We conducted a retrospective analysis of 879 consecutive LPD patients from two tertiary hospitals in southwest China. Propensity score matching (PSM) was applied to balance baseline characteristics. Multivariable logistic regression was used to identify whether different jaundice degrees were independent risk factors for postpancreatectomy hemorrhage.

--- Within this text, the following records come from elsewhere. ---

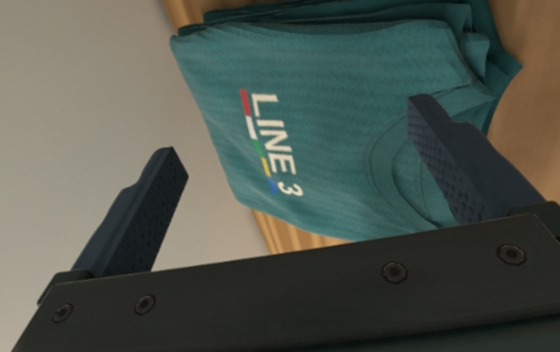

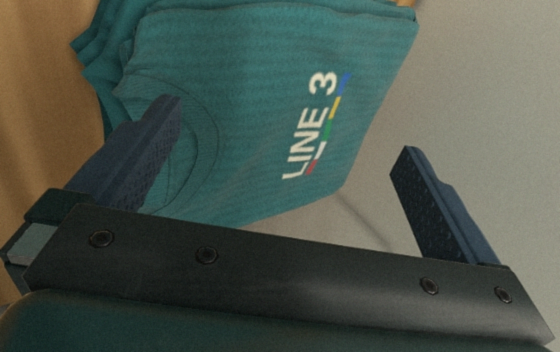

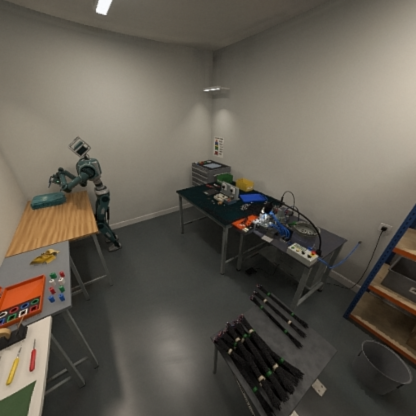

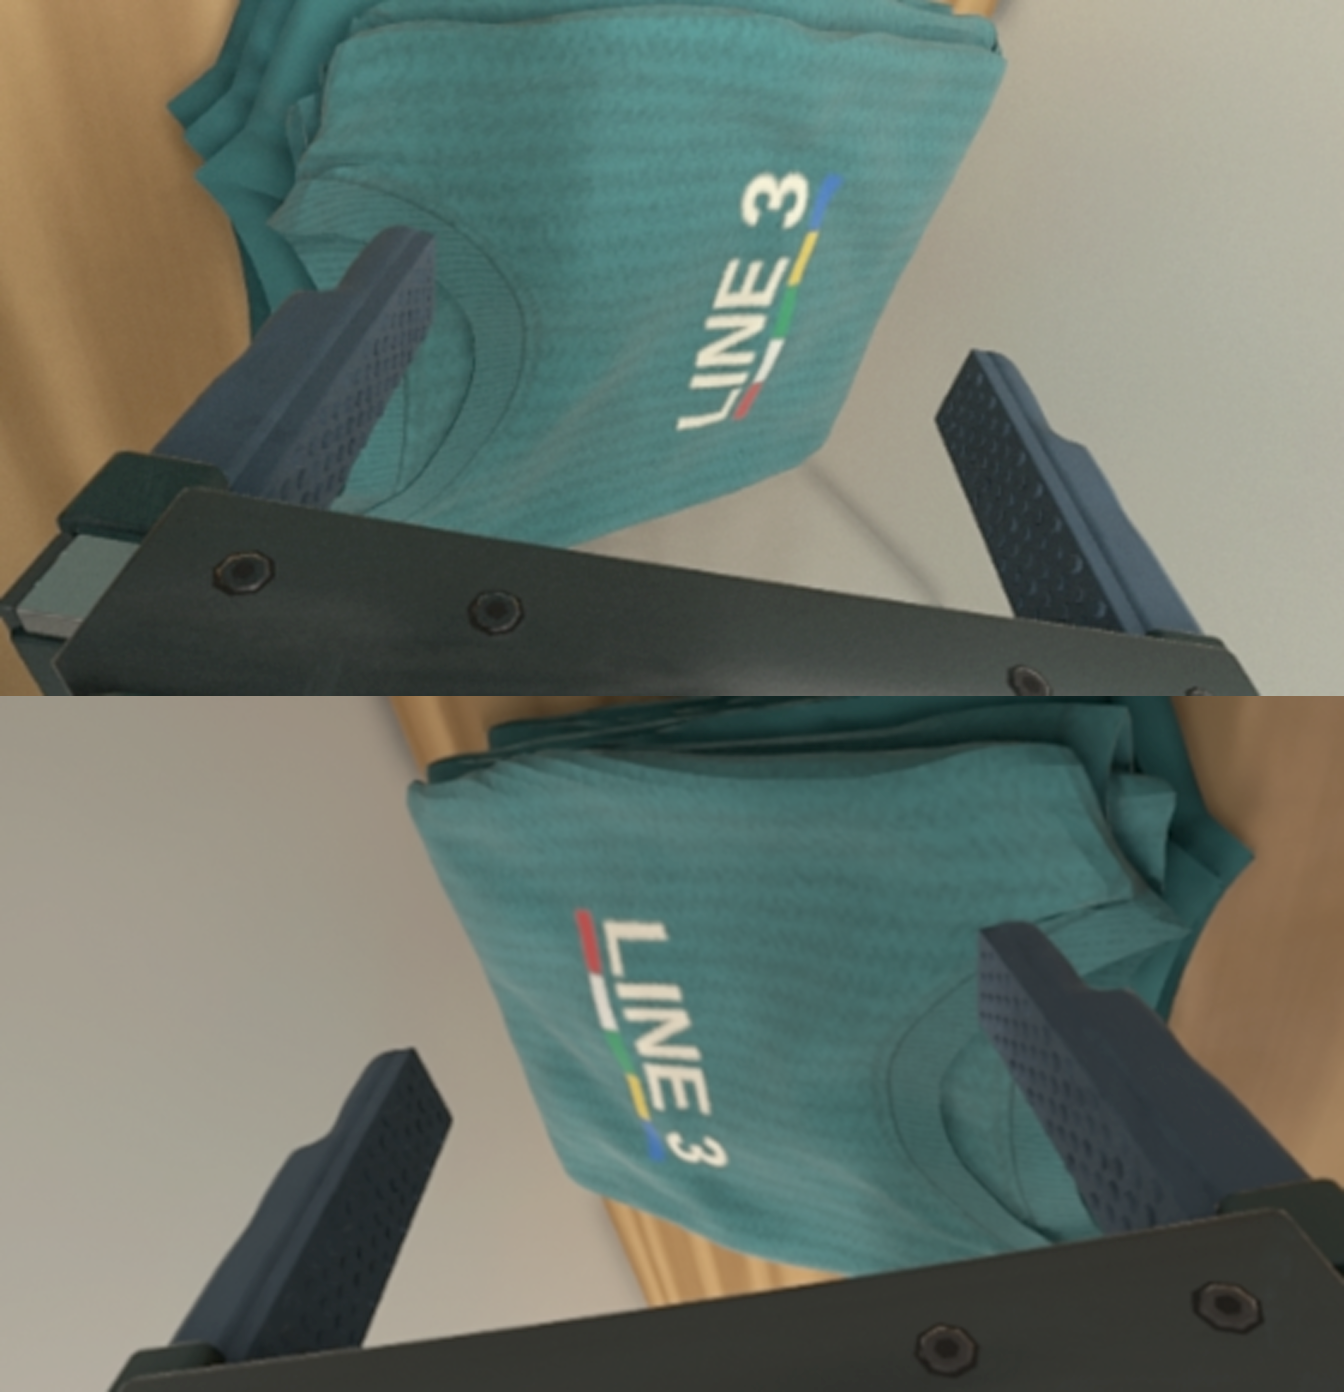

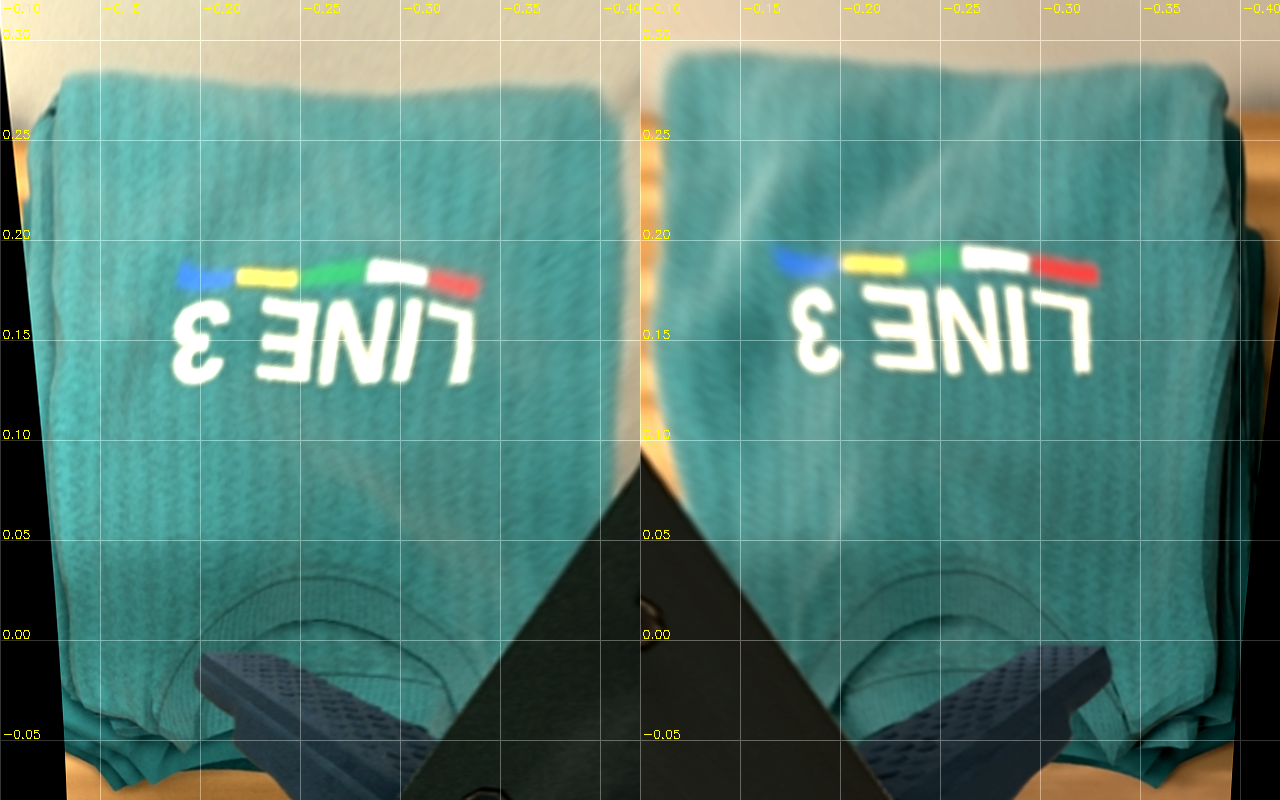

Interventional outcomes in the biliary drainage and non-drainage groups were compared, with subgroup analyses being performed to specifically evaluate endoscopic retrograde cholangiopancreatography (ERCP) versus percutaneous transhepatic cholangial drainage (PTCD) efficacy.

Results

Patients with severe jaundice (total bilirubin ≥  171 μmol/L) demonstrated significantly elevated postpancreatectomy hemorrhage (PPH) risk compared to mild and moderate jaundice groups (10.53% vs. 5.77% vs. 2.68%, p = 0.03), though no significant difference existed between mild and moderate groups (5.77% vs. 2.68%, p = 0.22). Multivariate logistic regression analysis confirmed severe jaundice as an independent hemorrhage predictor (OR = 2.557, 95% CI: 1.160 – 5.637, p = 0.02). PBD implementation in severe jaundice significantly mitigated PPH risk (4.13% vs. 12.70%, p = 0.03). ERCP and PTCD exhibited comparable clinical efficacy.

Conclusion

Severe obstructive jaundice is an independent risk factor for post-LPD hemorrhage, which warrants the implementation of preoperative biliary drainage. Both ERCP and PTCD effectively reduce bilirubin levels and mitigate PPH risk. These findings suggest PBD strategies for severe jaundice patients undergoing LPD.